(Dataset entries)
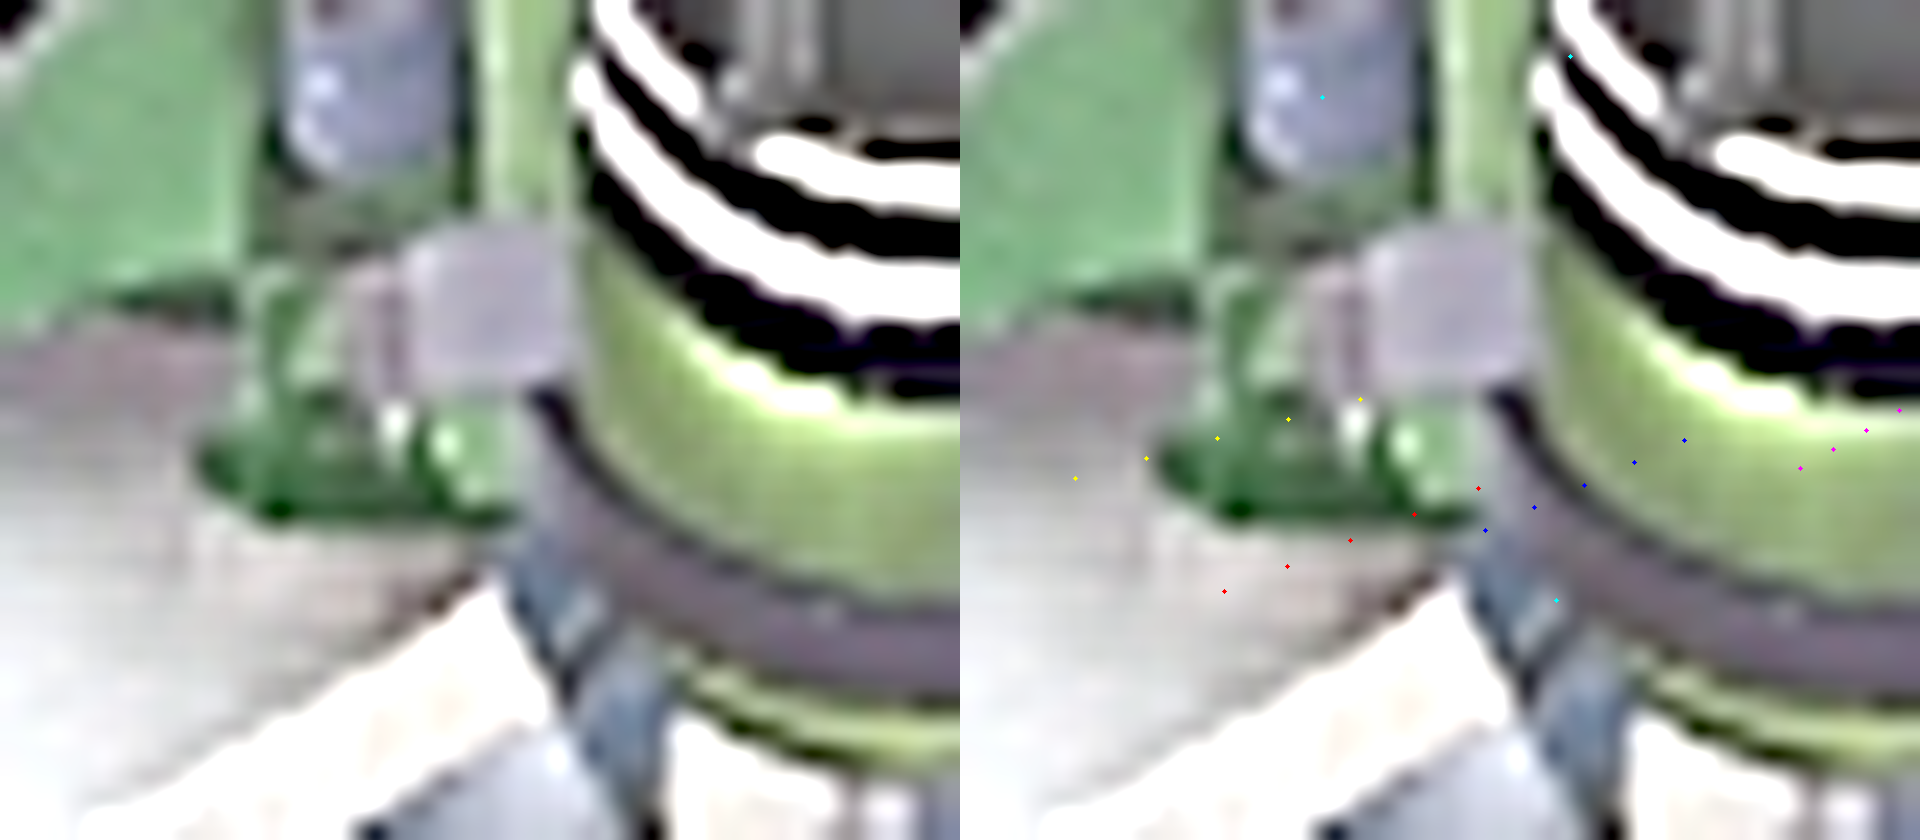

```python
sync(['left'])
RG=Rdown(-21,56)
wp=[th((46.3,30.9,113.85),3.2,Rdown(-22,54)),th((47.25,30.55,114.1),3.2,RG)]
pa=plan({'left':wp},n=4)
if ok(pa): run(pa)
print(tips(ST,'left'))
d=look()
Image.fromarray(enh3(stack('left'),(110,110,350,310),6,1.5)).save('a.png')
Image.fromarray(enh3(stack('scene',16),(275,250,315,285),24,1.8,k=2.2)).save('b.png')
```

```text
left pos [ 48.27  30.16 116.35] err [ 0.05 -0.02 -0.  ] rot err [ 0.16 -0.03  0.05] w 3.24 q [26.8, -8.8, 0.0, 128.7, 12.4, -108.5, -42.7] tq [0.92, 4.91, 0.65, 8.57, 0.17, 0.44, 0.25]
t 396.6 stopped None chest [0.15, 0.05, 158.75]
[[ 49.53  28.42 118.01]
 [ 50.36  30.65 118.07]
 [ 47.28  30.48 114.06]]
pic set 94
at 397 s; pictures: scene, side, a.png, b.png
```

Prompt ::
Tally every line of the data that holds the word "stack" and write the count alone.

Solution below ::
2